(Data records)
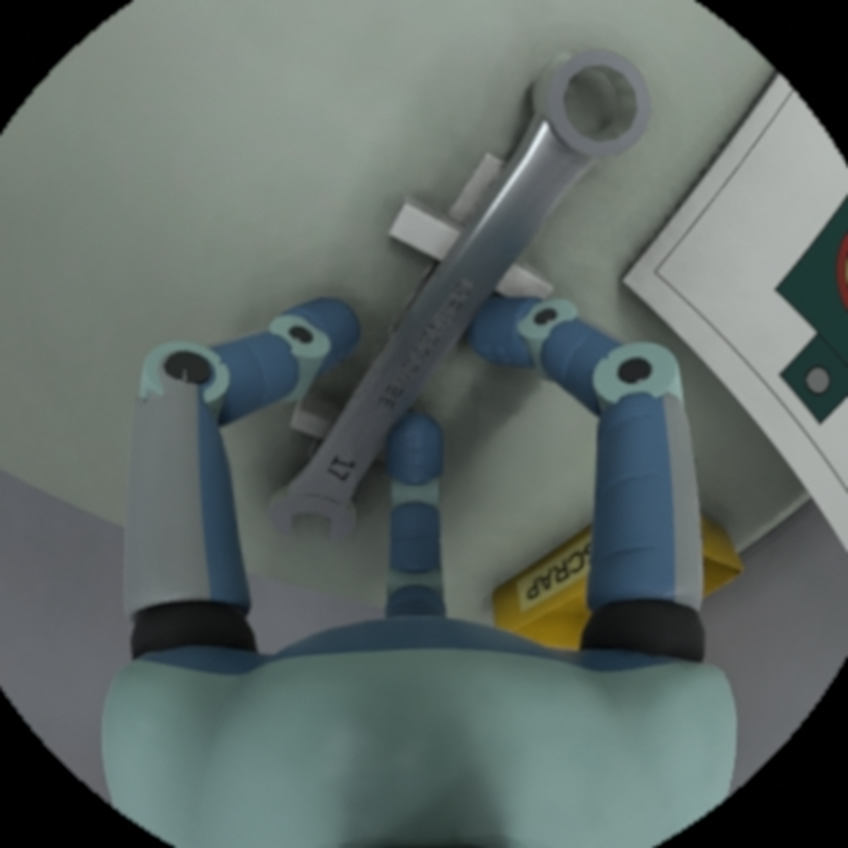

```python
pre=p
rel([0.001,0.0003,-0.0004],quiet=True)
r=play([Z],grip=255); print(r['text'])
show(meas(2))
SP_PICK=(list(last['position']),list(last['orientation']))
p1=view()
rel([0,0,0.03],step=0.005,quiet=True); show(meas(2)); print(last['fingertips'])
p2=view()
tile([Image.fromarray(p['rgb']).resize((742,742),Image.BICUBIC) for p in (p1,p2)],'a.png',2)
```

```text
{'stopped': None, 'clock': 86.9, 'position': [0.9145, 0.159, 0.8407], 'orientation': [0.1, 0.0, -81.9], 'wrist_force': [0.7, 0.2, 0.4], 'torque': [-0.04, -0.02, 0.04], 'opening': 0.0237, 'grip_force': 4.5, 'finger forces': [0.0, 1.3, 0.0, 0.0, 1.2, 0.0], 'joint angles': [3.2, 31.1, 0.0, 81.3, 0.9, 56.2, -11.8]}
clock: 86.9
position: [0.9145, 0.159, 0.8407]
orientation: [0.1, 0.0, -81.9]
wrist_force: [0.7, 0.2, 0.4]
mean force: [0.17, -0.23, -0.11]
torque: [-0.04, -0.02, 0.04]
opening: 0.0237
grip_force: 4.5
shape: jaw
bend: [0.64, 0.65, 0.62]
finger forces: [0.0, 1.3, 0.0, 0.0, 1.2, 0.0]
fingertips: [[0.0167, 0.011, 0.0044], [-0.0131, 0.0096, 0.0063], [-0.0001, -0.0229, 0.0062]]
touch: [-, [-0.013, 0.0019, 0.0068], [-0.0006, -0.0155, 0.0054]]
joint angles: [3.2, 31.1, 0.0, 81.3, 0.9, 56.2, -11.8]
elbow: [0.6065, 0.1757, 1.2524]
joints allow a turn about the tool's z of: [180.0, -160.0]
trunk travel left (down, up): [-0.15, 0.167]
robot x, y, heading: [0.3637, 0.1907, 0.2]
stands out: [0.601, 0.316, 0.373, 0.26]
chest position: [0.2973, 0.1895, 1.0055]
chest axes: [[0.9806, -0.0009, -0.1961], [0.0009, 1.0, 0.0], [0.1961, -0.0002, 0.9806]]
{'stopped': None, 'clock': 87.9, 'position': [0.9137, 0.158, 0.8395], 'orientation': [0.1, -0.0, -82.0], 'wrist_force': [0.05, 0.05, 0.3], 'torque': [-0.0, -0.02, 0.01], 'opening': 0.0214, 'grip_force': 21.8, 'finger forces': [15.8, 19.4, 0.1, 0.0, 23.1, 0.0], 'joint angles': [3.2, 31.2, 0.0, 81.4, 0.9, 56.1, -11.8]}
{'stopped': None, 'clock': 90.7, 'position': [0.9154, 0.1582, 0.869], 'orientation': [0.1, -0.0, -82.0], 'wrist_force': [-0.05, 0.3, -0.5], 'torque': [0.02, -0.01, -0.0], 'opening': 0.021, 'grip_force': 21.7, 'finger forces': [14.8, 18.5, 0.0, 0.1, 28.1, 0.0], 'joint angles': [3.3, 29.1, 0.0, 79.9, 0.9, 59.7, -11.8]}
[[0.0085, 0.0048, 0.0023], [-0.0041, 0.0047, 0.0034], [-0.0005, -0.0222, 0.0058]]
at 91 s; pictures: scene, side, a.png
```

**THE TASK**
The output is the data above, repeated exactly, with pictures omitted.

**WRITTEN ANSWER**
```python
pre=p
rel([0.001,0.0003,-0.0004],quiet=True)
r=play([Z],grip=255); print(r['text'])
show(meas(2))
SP_PICK=(list(last['position']),list(last['orientation']))
p1=view()
rel([0,0,0.03],step=0.005,quiet=True); show(meas(2)); print(last['fingertips'])
p2=view()
tile([Image.fromarray(p['rgb']).resize((742,742),Image.BICUBIC) for p in (p1,p2)],'a.png',2)
```

```text
{'stopped': None, 'clock': 86.9, 'position': [0.9145, 0.159, 0.8407], 'orientation': [0.1, 0.0, -81.9], 'wrist_force': [0.7, 0.2, 0.4], 'torque': [-0.04, -0.02, 0.04], 'opening': 0.0237, 'grip_force': 4.5, 'finger forces': [0.0, 1.3, 0.0, 0.0, 1.2, 0.0], 'joint angles': [3.2, 31.1, 0.0, 81.3, 0.9, 56.2, -11.8]}
clock: 86.9
position: [0.9145, 0.159, 0.8407]
orientation: [0.1, 0.0, -81.9]
wrist_force: [0.7, 0.2, 0.4]
mean force: [0.17, -0.23, -0.11]
torque: [-0.04, -0.02, 0.04]
opening: 0.0237
grip_force: 4.5
shape: jaw
bend: [0.64, 0.65, 0.62]
finger forces: [0.0, 1.3, 0.0, 0.0, 1.2, 0.0]
fingertips: [[0.0167, 0.011, 0.0044], [-0.0131, 0.0096, 0.0063], [-0.0001, -0.0229, 0.0062]]
touch: [-, [-0.013, 0.0019, 0.0068], [-0.0006, -0.0155, 0.0054]]
joint angles: [3.2, 31.1, 0.0, 81.3, 0.9, 56.2, -11.8]
elbow: [0.6065, 0.1757, 1.2524]
joints allow a turn about the tool's z of: [180.0, -160.0]
trunk travel left (down, up): [-0.15, 0.167]
robot x, y, heading: [0.3637, 0.1907, 0.2]
stands out: [0.601, 0.316, 0.373, 0.26]
chest position: [0.2973, 0.1895, 1.0055]
chest axes: [[0.9806, -0.0009, -0.1961], [0.0009, 1.0, 0.0], [0.1961, -0.0002, 0.9806]]
{'stopped': None, 'clock': 87.9, 'position': [0.9137, 0.158, 0.8395], 'orientation': [0.1, -0.0, -82.0], 'wrist_force': [0.05, 0.05, 0.3], 'torque': [-0.0, -0.02, 0.01], 'opening': 0.0214, 'grip_force': 21.8, 'finger forces': [15.8, 19.4, 0.1, 0.0, 23.1, 0.0], 'joint angles': [3.2, 31.2, 0.0, 81.4, 0.9, 56.1, -11.8]}
{'stopped': None, 'clock': 90.7, 'position': [0.9154, 0.1582, 0.869], 'orientation': [0.1, -0.0, -82.0], 'wrist_force': [-0.05, 0.3, -0.5], 'torque': [0.02, -0.01, -0.0], 'opening': 0.021, 'grip_force': 21.7, 'finger forces': [14.8, 18.5, 0.0, 0.1, 28.1, 0.0], 'joint angles': [3.3, 29.1, 0.0, 79.9, 0.9, 59.7, -11.8]}
[[0.0085, 0.0048, 0.0023], [-0.0041, 0.0047, 0.0034], [-0.0005, -0.0222, 0.0058]]
at 91 s; pictures: scene, side, a.png
```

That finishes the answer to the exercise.